A l'époque, le Premier ministre avait répondu que Sanae Takaichi n’avait fait qu’évoquer les mesures prévues par la loi. Depuis le retour au pouvoir de cet homme fort, conservateur et nationaliste, on observe un raidissement du pouvoir politique dans le domaine des médias. Shinzo Abe a placé l'un de ses proches, Katsuto Momiia, à la tête de la chaîne publique NHK. Lequel vient de remplacer Hiroko Kuniya, présentatrice d’un magazine d’actualité très populaire.

Plaidoyer pour une instance indépendante

Par ailleurs, le chef du gouvernement a fait adopter une loi sur la sécurité d’Etat, qui limite de fait l’accès aux informations. Les journalistes qui violent cette loi risquent la prison, et le grand journal de centre gauche Asahi, ou les journaux d’Okinawa qui critiquent la présence des bases américaines au Japon, sont attaqués avec férocité par la droite nationaliste. D’où l’inquiétude de David Kaye, qui doute que le Shinzo Abe ou sa ministre des Affaires intérieures soient attachés, comme ils le prétendent, à la liberté d’expression.

Pour David Kaye, les médias audiovisuels ne devraient pas être soumis à la régulation du gouvernement central, et aucun gouvernement ne devrait être en position de déterminer ce qui est équitable, politiquement neutre, en matière de programmes d’information. Il préconise plutôt une supervision de la part d’une autorité indépendante, et appelle aussi à modifier la loi sur les secrets d’Etat, afin d’éliminer tout effet dissuasif sur les journalistes.

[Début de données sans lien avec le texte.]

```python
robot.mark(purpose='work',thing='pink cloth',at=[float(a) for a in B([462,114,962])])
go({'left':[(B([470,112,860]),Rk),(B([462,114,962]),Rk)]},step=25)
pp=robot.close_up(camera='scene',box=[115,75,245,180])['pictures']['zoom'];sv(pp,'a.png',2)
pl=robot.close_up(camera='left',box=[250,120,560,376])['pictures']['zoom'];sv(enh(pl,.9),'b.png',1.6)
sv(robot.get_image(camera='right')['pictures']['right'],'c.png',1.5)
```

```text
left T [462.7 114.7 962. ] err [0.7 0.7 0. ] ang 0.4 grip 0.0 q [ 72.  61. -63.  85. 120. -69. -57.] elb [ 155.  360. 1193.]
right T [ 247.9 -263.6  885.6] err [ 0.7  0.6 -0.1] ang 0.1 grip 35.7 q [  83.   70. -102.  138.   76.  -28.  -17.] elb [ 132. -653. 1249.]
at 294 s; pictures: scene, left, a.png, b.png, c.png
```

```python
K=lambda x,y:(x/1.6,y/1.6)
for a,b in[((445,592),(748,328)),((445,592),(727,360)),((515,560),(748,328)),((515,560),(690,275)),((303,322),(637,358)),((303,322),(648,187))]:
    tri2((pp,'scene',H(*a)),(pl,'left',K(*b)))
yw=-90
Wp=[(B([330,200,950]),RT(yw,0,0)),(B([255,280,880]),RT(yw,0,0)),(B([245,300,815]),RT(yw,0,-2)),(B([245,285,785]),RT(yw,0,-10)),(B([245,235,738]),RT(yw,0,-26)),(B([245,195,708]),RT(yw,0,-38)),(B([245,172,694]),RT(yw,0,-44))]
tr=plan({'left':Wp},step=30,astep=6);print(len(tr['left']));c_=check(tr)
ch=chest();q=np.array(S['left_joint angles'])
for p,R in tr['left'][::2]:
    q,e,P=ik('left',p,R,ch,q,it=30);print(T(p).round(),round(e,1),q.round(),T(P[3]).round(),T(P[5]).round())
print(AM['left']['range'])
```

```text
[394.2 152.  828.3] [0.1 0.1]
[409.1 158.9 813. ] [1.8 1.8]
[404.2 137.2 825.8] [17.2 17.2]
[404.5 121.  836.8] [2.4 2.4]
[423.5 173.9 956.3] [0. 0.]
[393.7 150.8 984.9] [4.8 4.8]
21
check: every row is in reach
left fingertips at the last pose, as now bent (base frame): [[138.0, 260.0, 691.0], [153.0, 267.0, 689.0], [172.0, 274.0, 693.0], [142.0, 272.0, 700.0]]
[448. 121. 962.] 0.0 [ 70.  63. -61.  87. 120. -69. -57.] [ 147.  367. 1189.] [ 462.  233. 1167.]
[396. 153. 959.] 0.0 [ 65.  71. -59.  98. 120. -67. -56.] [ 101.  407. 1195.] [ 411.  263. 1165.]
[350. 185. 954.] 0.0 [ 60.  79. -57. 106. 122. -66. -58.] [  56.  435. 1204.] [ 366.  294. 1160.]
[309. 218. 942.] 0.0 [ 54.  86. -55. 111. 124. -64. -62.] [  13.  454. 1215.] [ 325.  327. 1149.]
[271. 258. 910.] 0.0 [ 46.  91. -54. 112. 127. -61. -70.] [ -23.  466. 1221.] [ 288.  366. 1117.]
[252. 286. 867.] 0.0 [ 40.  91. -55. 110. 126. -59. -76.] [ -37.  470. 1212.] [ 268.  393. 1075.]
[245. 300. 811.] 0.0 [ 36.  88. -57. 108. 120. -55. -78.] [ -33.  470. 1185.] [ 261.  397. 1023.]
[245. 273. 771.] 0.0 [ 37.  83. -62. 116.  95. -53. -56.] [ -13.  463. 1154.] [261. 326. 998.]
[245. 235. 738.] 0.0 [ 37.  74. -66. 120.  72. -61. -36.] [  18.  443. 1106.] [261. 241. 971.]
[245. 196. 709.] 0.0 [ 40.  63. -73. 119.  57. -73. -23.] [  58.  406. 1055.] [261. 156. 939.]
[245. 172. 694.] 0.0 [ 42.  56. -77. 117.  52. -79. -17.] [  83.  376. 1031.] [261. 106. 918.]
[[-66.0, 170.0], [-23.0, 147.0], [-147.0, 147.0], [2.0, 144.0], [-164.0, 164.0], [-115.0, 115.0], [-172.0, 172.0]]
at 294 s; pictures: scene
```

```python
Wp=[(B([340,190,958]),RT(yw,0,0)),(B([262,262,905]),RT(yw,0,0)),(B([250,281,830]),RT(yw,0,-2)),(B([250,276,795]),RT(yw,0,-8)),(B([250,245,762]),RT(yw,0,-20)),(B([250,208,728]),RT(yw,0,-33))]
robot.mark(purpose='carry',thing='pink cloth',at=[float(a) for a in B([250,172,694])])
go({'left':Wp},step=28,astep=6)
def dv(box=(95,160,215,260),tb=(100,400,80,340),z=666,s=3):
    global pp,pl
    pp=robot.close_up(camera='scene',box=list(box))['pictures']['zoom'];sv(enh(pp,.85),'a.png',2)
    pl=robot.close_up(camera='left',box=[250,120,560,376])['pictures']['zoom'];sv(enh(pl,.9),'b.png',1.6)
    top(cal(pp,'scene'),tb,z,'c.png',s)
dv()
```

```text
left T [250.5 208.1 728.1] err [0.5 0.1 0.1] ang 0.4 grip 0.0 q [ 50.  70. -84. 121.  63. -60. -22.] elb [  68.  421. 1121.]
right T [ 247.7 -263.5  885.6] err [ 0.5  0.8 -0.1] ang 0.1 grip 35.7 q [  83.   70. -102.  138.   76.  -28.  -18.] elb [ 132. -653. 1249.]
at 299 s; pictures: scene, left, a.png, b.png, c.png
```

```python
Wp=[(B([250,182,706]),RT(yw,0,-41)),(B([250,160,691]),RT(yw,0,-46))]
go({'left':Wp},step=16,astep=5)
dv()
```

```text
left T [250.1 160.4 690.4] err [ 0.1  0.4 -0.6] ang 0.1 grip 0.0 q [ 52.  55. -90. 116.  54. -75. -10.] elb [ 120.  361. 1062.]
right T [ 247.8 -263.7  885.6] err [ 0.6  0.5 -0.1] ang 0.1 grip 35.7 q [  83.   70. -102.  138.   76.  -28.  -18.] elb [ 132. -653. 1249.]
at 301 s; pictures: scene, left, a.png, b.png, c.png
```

Pressions sur les correspondants aussi

Et le rapporteur onusien de plaider pour l’abolition des « kisha clubs », puisqu'au Japon, chaque ministère, chaque institution publique ou privée, a son propre club de journalistes. Seul un petit nombre a accès à ces clubs où pouvoir politique et économique entretiennent des relations incestueuses, en échange d’informations dites privilégiées. Selon M. Kaye, ce système n’offre pas aux journalistes la possibilité de tenir tête au gouvernement. La décision prise de ne pas rapporter les propos de M. Kaye en est l'illustration.

La presse hebdomadaire japonaise, plus critique et indépendante vis-à-vis du gouvernement, n’a pas accès aux clubs de la presse, aux « kisha clubs », dont les représentants dans les grands médias établis ont des bureaux à l’intérieur des ministères. Idem d’ailleurs pour les correspondants étrangers en poste au Japon, dont certains font eux aussi l’objet de pressions de la part du gouvernement japonais depuis le retour au pouvoir de Shinzo Abe.